Hitchcockscher Schwindel

Das Klavierstück «Vertigo» von Philipp Manuel Gutmann entwirft in kurzer Zeit ein dramatisches Geschehen.

Ausschnitt aus dem Original-Filmplakat von Saul Bass, 1961. Quelle: Library of Congress

Vertigo – wer denkt bei diesem Wort nicht an Alfred Hitchcocks Psychothriller? Ein Film, der sich um einen Polizisten (James Stewart) dreht, der nach einer traumatischen Erfahrung an Höhenangst leidet. Ein Film übrigens, in dem Bernard Herrmanns kongeniale Musik eine zentrale Rolle spielt. Den Namen «Vertigo» hat nun auch der junge österreichische Komponist Philipp Manuel Gutmann einem seiner neusten Werke vorangestellt und nennt es im Untertitel «Bagatelle für Klavier». Im Juni 2021 hat er damit den Publikumspreis der 1. Tage für neue Klaviermusik Graz gewonnen.
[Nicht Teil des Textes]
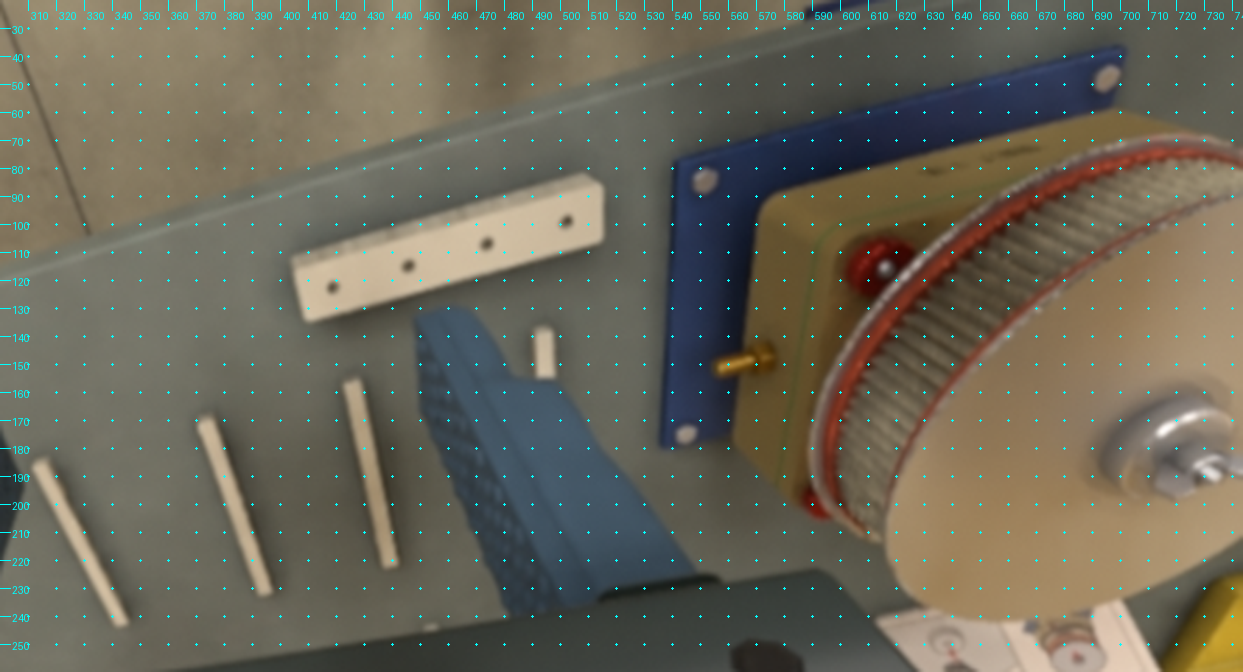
Philipp Manuel Gutmann wurde 1993 in Zwettl (Niederösterreich) geboren. Er studierte Komposition in Wien (bei Dirk D’Ase) und in Zürich (bei Kaspar Ewald und Isabel Mundry). Trotz seiner jungen Jahre kann er schon ein beachtliches Œuvre vorweisen. Bühnenwerke und Sinfonisches finden sich darin genauso wie Kammermusik und zahlreiche Werke für Chor. Und ein besonderes Faible scheint er offenbar für Blasorchester zu haben.
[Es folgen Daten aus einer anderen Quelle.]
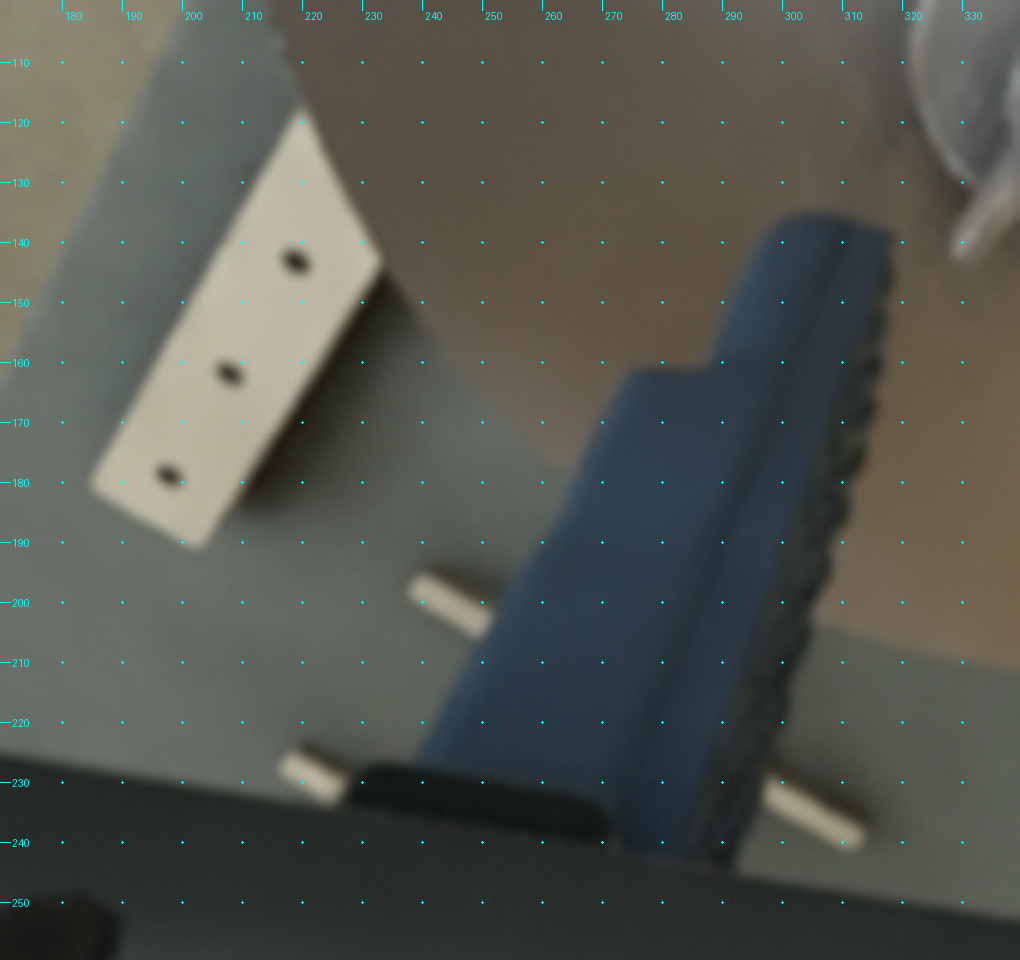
Zurück zu seinem Klavierstück Vertigo, das sich tatsächlich auf Hitchcocks Film bezieht. Es beginnt «langsam und bedrohlich» mit Repetitionsfiguren, die sich in Tempo und Lautstärke allmählich steigern. Dazu gesellen sich melodische Fetzen, die offensichtlich Motive aus Bernard Herrmanns Filmmusik zitieren. Akkorde werden abwechselnd mal rauf, mal runter gebrochen. Aus dem ruhigen Beginn wird auf der letzten Seite schlussendlich ein ungestümes Jagen. Der daraus resultierende Effekt ergibt nun wirklich ein Gefühl der Orientierungslosigkeit, des Schwindels.

Pianistisch ist Vertigo gar nicht so vertrackt, wie es auf den ersten Blick scheinen mag. Der Klaviersatz liegt ganz ausgezeichnet. (Der einzige Fingersatzhinweis ganz am Anfang sollte aber wohl besser 3213 lauten.) Es ist jedenfalls nicht erstaunlich, dass das Publikum in Graz von dem Werk angetan war, denn Gutmann schafft es, mit modernen Mitteln auf wenigen Seiten sofort eine dramatische und anschauliche Szene zu beschwören.

Und wem diese Musik trotzdem fremd bleibt, sollte sich vielleicht wieder mal Hitchcocks Meisterwerk zu Gemüte führen …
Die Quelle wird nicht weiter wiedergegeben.